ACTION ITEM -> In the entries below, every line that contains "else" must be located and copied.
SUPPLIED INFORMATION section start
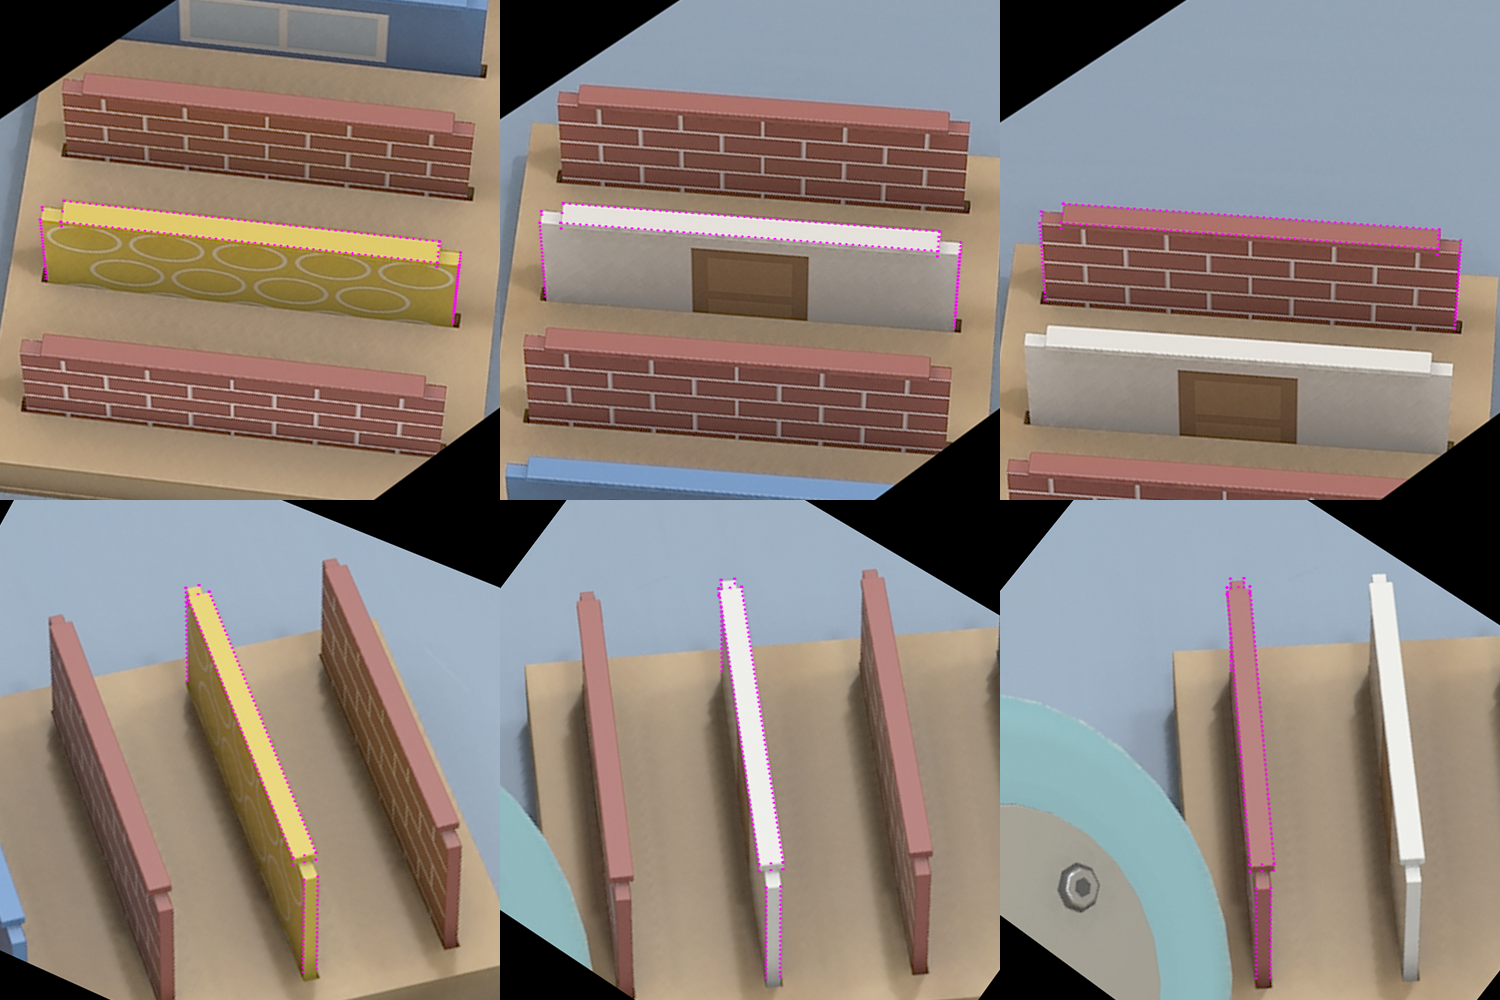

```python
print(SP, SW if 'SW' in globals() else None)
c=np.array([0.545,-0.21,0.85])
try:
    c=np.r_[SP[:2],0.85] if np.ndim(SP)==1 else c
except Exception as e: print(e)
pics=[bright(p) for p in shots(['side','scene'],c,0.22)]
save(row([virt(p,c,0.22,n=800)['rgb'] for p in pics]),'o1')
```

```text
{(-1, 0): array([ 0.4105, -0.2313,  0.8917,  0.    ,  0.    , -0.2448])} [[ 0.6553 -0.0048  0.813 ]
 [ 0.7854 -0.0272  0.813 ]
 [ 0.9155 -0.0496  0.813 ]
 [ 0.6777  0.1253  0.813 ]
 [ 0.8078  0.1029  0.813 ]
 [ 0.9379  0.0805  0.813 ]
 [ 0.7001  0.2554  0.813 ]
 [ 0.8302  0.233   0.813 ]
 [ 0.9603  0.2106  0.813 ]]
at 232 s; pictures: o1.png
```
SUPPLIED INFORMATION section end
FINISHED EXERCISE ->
print(SP, SW if 'SW' in globals() else None)
    c=np.r_[SP[:2],0.85] if np.ndim(SP)==1 else c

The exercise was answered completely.